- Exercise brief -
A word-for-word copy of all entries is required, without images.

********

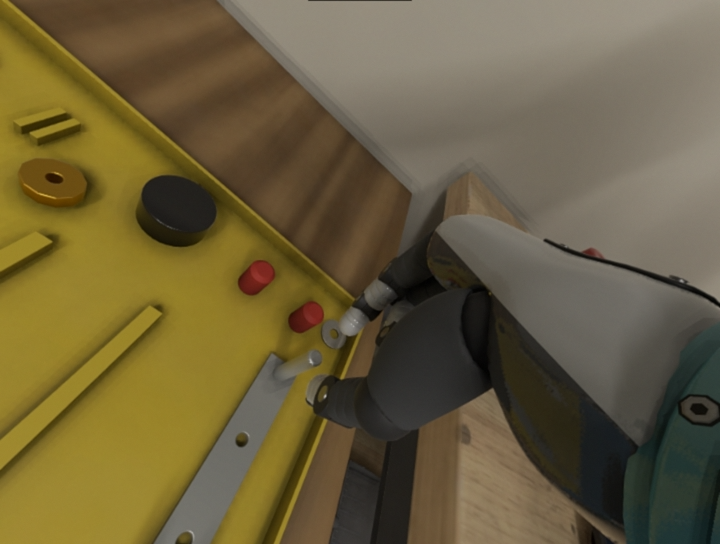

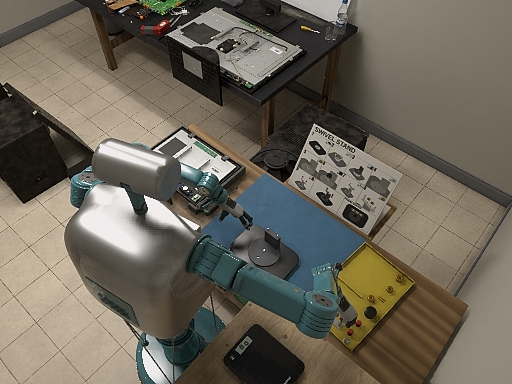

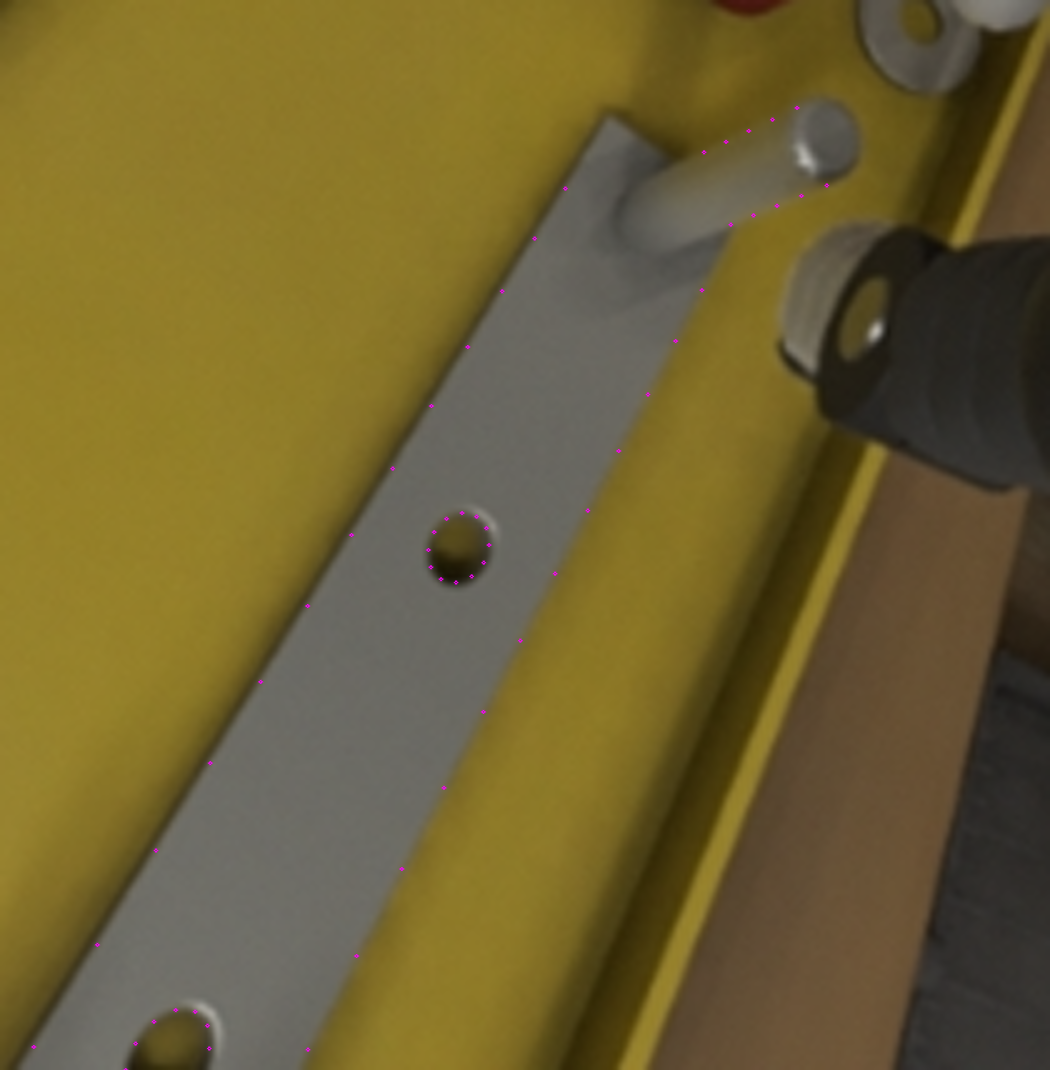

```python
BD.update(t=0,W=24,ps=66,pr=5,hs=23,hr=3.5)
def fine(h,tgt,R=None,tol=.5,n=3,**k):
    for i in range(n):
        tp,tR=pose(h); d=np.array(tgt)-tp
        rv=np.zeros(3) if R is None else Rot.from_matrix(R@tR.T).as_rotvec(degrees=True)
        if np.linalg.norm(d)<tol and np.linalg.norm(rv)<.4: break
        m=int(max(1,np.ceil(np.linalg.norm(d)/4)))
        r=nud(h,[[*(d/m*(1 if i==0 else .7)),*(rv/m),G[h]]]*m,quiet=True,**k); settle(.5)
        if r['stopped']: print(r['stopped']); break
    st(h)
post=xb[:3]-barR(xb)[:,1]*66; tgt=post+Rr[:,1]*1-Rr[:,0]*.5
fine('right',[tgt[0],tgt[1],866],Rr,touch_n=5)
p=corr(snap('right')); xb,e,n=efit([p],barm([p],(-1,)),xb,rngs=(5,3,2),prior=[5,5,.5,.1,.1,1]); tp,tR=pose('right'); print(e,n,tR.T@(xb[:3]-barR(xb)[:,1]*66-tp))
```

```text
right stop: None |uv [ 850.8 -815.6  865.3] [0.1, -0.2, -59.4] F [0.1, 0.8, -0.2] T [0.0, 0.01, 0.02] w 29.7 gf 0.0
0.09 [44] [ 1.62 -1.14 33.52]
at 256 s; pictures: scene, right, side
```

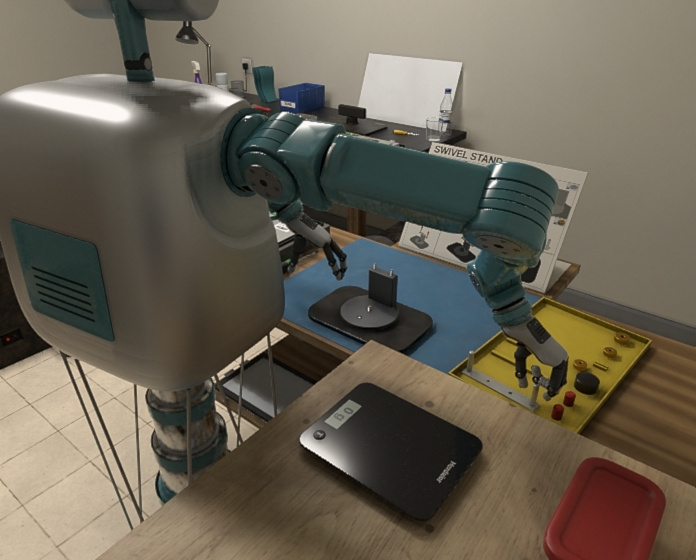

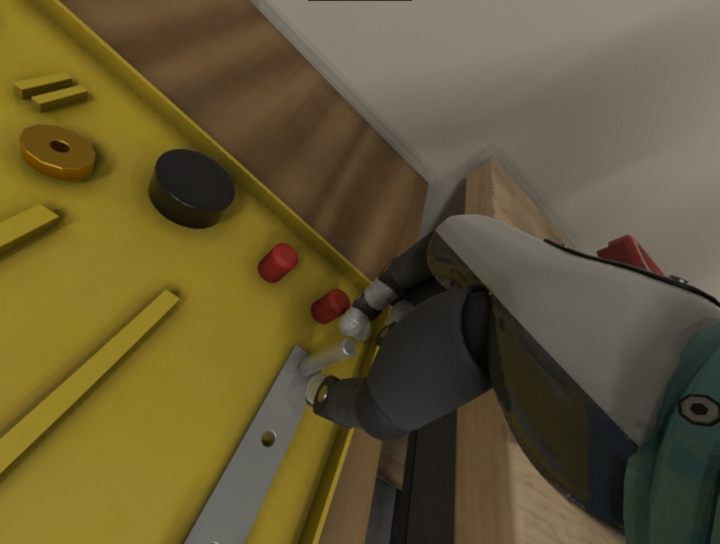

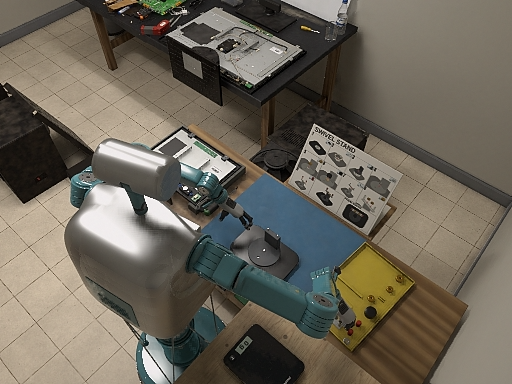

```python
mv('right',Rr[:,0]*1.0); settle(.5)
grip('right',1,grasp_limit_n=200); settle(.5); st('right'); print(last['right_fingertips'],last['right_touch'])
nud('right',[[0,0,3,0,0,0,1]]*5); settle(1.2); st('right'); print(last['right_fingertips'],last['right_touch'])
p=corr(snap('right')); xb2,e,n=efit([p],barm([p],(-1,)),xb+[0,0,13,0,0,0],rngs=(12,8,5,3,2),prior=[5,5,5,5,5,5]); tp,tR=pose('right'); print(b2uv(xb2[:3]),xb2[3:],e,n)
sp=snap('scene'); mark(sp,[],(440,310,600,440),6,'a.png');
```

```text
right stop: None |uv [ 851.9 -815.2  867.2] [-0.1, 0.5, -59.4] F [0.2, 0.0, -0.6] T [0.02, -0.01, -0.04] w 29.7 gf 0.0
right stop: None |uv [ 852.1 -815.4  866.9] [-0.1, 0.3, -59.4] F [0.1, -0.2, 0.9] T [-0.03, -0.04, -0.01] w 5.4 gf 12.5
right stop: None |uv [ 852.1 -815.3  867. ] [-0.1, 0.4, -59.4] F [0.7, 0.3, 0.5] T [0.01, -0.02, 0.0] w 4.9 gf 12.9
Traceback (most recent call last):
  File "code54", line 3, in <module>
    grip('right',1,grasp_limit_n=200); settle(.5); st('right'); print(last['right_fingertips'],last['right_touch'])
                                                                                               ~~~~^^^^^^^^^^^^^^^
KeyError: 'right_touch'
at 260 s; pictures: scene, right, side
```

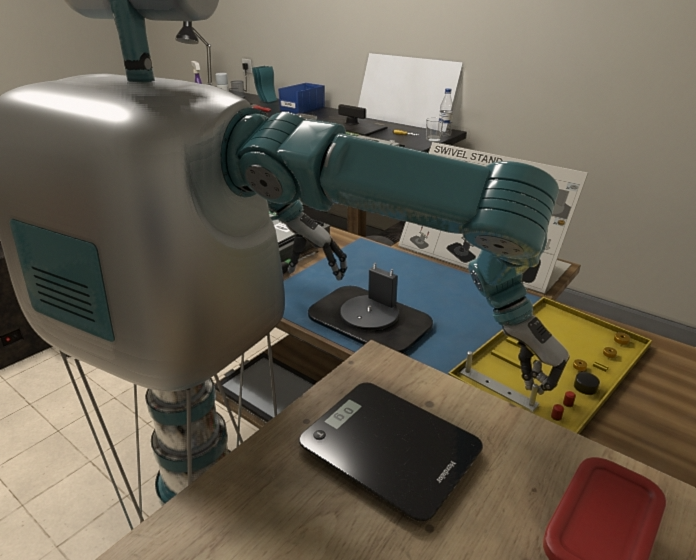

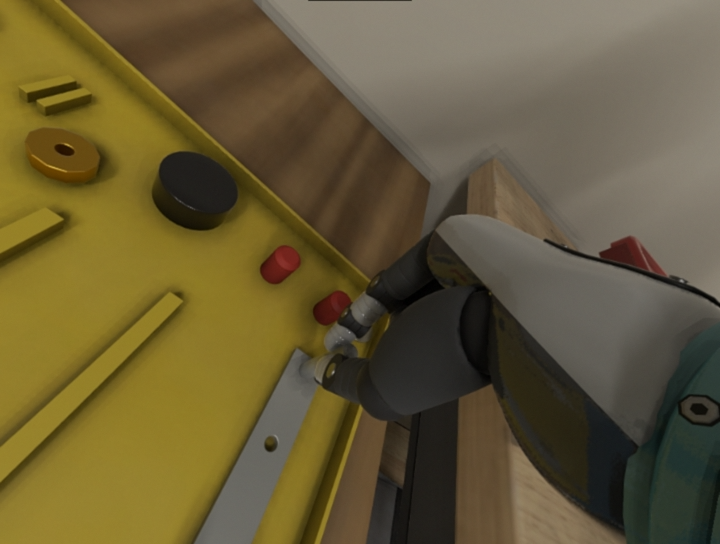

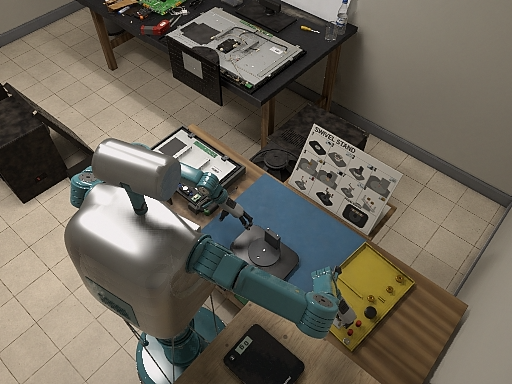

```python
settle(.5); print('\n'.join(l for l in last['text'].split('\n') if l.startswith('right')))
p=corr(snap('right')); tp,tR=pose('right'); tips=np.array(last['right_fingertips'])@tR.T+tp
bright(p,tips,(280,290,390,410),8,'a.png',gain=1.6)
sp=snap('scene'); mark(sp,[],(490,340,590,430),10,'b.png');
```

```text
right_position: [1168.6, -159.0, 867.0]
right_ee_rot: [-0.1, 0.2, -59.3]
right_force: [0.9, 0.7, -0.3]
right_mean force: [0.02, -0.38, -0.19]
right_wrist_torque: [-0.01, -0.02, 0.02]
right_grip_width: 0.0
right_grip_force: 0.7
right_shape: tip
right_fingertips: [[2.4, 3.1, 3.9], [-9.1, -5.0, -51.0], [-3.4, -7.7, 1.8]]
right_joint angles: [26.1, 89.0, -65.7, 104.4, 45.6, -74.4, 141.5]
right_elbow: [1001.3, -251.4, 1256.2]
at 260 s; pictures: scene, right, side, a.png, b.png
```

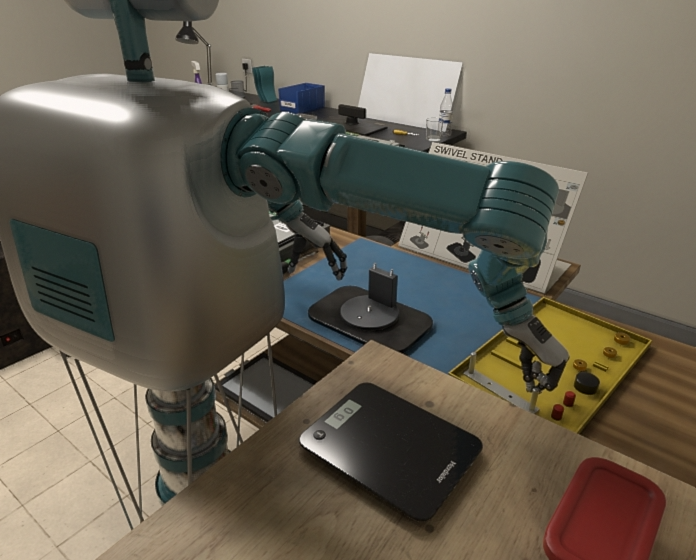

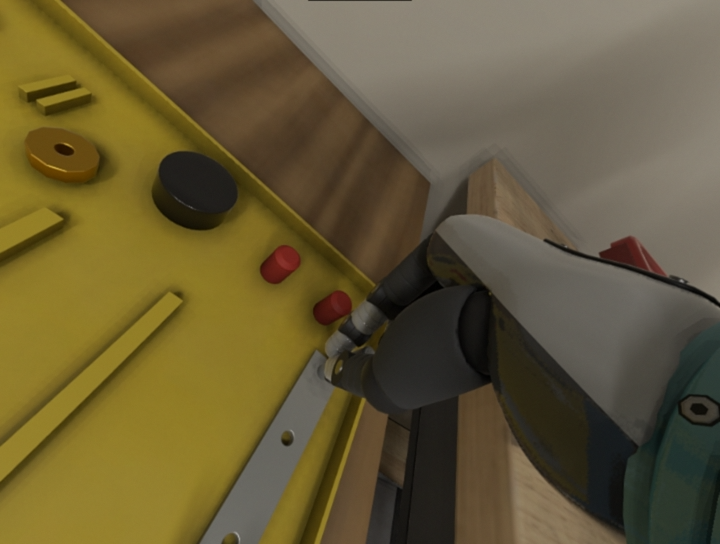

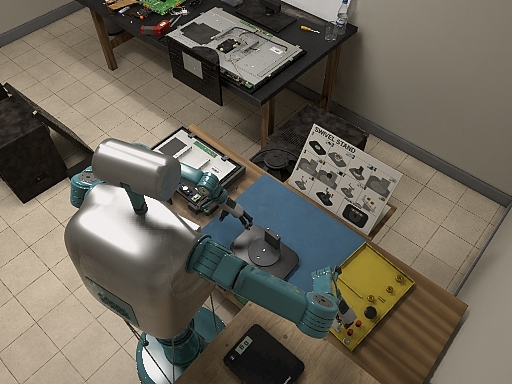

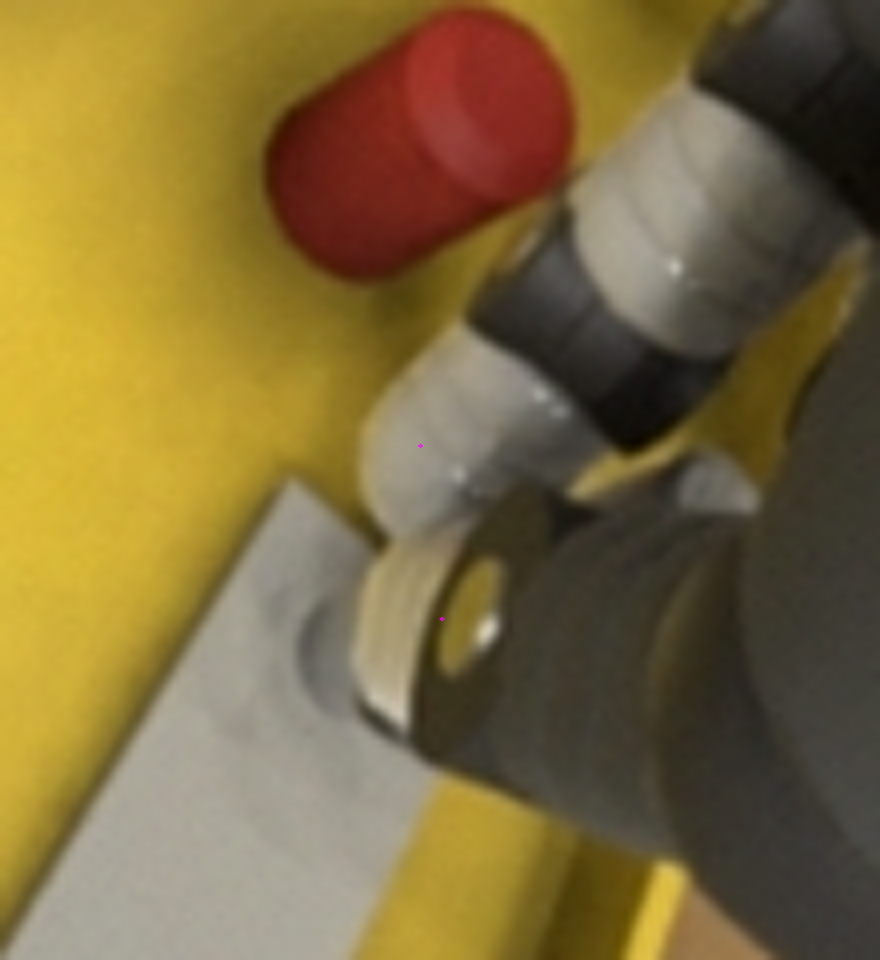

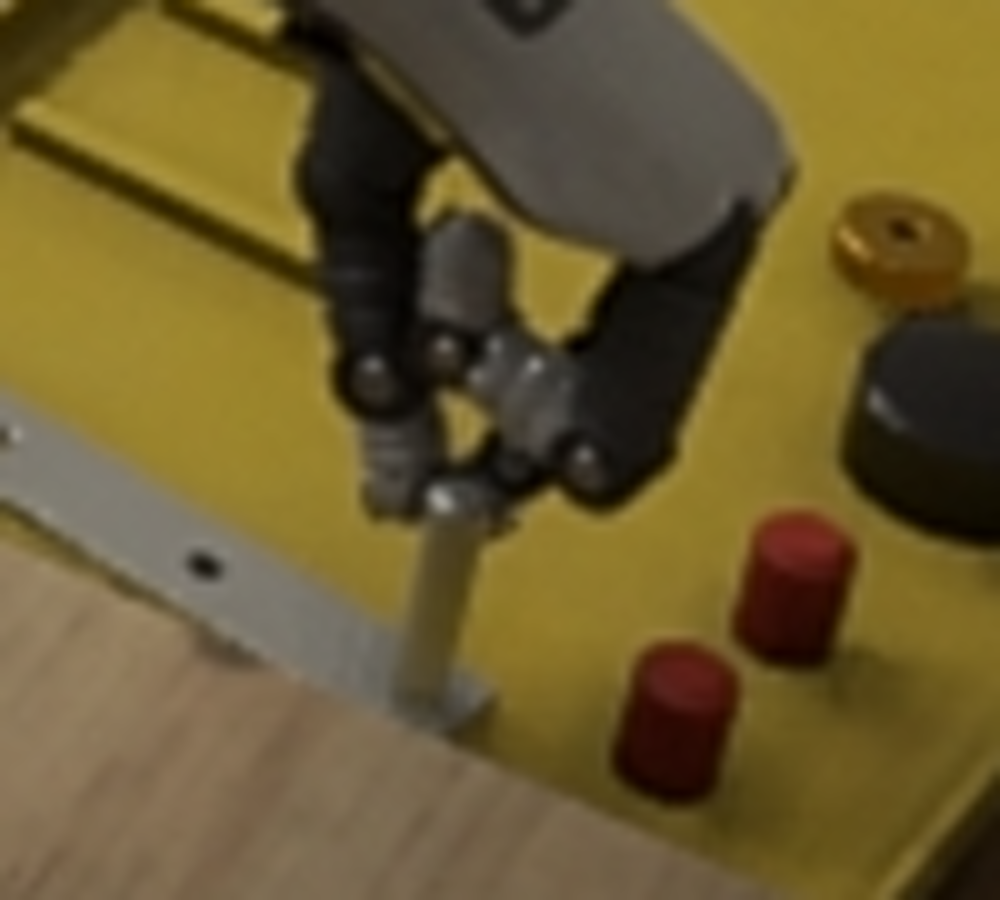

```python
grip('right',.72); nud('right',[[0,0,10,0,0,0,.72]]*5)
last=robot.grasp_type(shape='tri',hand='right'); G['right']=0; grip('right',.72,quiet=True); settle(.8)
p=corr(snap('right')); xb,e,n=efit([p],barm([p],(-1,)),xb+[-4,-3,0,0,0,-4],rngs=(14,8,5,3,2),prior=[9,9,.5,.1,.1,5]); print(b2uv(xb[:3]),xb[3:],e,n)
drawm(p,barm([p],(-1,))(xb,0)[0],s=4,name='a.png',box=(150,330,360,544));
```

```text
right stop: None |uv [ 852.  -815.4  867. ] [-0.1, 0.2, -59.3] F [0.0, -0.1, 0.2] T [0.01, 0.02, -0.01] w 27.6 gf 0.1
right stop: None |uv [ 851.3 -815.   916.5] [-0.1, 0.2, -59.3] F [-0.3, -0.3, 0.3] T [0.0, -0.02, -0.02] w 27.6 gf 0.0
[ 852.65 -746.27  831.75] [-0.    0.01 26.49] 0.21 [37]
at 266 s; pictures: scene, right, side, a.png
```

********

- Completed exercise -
```python
BD.update(t=0,W=24,ps=66,pr=5,hs=23,hr=3.5)
def fine(h,tgt,R=None,tol=.5,n=3,**k):
    for i in range(n):
        tp,tR=pose(h); d=np.array(tgt)-tp
        rv=np.zeros(3) if R is None else Rot.from_matrix(R@tR.T).as_rotvec(degrees=True)
        if np.linalg.norm(d)<tol and np.linalg.norm(rv)<.4: break
        m=int(max(1,np.ceil(np.linalg.norm(d)/4)))
        r=nud(h,[[*(d/m*(1 if i==0 else .7)),*(rv/m),G[h]]]*m,quiet=True,**k); settle(.5)
        if r['stopped']: print(r['stopped']); break
    st(h)
post=xb[:3]-barR(xb)[:,1]*66; tgt=post+Rr[:,1]*1-Rr[:,0]*.5
fine('right',[tgt[0],tgt[1],866],Rr,touch_n=5)
p=corr(snap('right')); xb,e,n=efit([p],barm([p],(-1,)),xb,rngs=(5,3,2),prior=[5,5,.5,.1,.1,1]); tp,tR=pose('right'); print(e,n,tR.T@(xb[:3]-barR(xb)[:,1]*66-tp))
```

```text
right stop: None |uv [ 850.8 -815.6  865.3] [0.1, -0.2, -59.4] F [0.1, 0.8, -0.2] T [0.0, 0.01, 0.02] w 29.7 gf 0.0
0.09 [44] [ 1.62 -1.14 33.52]
at 256 s; pictures: scene, right, side
```




```python
mv('right',Rr[:,0]*1.0); settle(.5)
grip('right',1,grasp_limit_n=200); settle(.5); st('right'); print(last['right_fingertips'],last['right_touch'])
nud('right',[[0,0,3,0,0,0,1]]*5); settle(1.2); st('right'); print(last['right_fingertips'],last['right_touch'])
p=corr(snap('right')); xb2,e,n=efit([p],barm([p],(-1,)),xb+[0,0,13,0,0,0],rngs=(12,8,5,3,2),prior=[5,5,5,5,5,5]); tp,tR=pose('right'); print(b2uv(xb2[:3]),xb2[3:],e,n)
sp=snap('scene'); mark(sp,[],(440,310,600,440),6,'a.png');
```

```text
right stop: None |uv [ 851.9 -815.2  867.2] [-0.1, 0.5, -59.4] F [0.2, 0.0, -0.6] T [0.02, -0.01, -0.04] w 29.7 gf 0.0
right stop: None |uv [ 852.1 -815.4  866.9] [-0.1, 0.3, -59.4] F [0.1, -0.2, 0.9] T [-0.03, -0.04, -0.01] w 5.4 gf 12.5
right stop: None |uv [ 852.1 -815.3  867. ] [-0.1, 0.4, -59.4] F [0.7, 0.3, 0.5] T [0.01, -0.02, 0.0] w 4.9 gf 12.9
Traceback (most recent call last):
  File "code54", line 3, in <module>
    grip('right',1,grasp_limit_n=200); settle(.5); st('right'); print(last['right_fingertips'],last['right_touch'])
                                                                                               ~~~~^^^^^^^^^^^^^^^
KeyError: 'right_touch'
at 260 s; pictures: scene, right, side
```




```python
settle(.5); print('\n'.join(l for l in last['text'].split('\n') if l.startswith('right')))
p=corr(snap('right')); tp,tR=pose('right'); tips=np.array(last['right_fingertips'])@tR.T+tp
bright(p,tips,(280,290,390,410),8,'a.png',gain=1.6)
sp=snap('scene'); mark(sp,[],(490,340,590,430),10,'b.png');
```

```text
right_position: [1168.6, -159.0, 867.0]
right_ee_rot: [-0.1, 0.2, -59.3]
right_force: [0.9, 0.7, -0.3]
right_mean force: [0.02, -0.38, -0.19]
right_wrist_torque: [-0.01, -0.02, 0.02]
right_grip_width: 0.0
right_grip_force: 0.7
right_shape: tip
right_fingertips: [[2.4, 3.1, 3.9], [-9.1, -5.0, -51.0], [-3.4, -7.7, 1.8]]
right_joint angles: [26.1, 89.0, -65.7, 104.4, 45.6, -74.4, 141.5]
right_elbow: [1001.3, -251.4, 1256.2]
at 260 s; pictures: scene, right, side, a.png, b.png
```






```python
grip('right',.72); nud('right',[[0,0,10,0,0,0,.72]]*5)
last=robot.grasp_type(shape='tri',hand='right'); G['right']=0; grip('right',.72,quiet=True); settle(.8)
p=corr(snap('right')); xb,e,n=efit([p],barm([p],(-1,)),xb+[-4,-3,0,0,0,-4],rngs=(14,8,5,3,2),prior=[9,9,.5,.1,.1,5]); print(b2uv(xb[:3]),xb[3:],e,n)
drawm(p,barm([p],(-1,))(xb,0)[0],s=4,name='a.png',box=(150,330,360,544));
```

```text
right stop: None |uv [ 852.  -815.4  867. ] [-0.1, 0.2, -59.3] F [0.0, -0.1, 0.2] T [0.01, 0.02, -0.01] w 27.6 gf 0.1
right stop: None |uv [ 851.3 -815.   916.5] [-0.1, 0.2, -59.3] F [-0.3, -0.3, 0.3] T [0.0, -0.02, -0.02] w 27.6 gf 0.0
[ 852.65 -746.27  831.75] [-0.    0.01 26.49] 0.21 [37]
at 266 s; pictures: scene, right, side, a.png
```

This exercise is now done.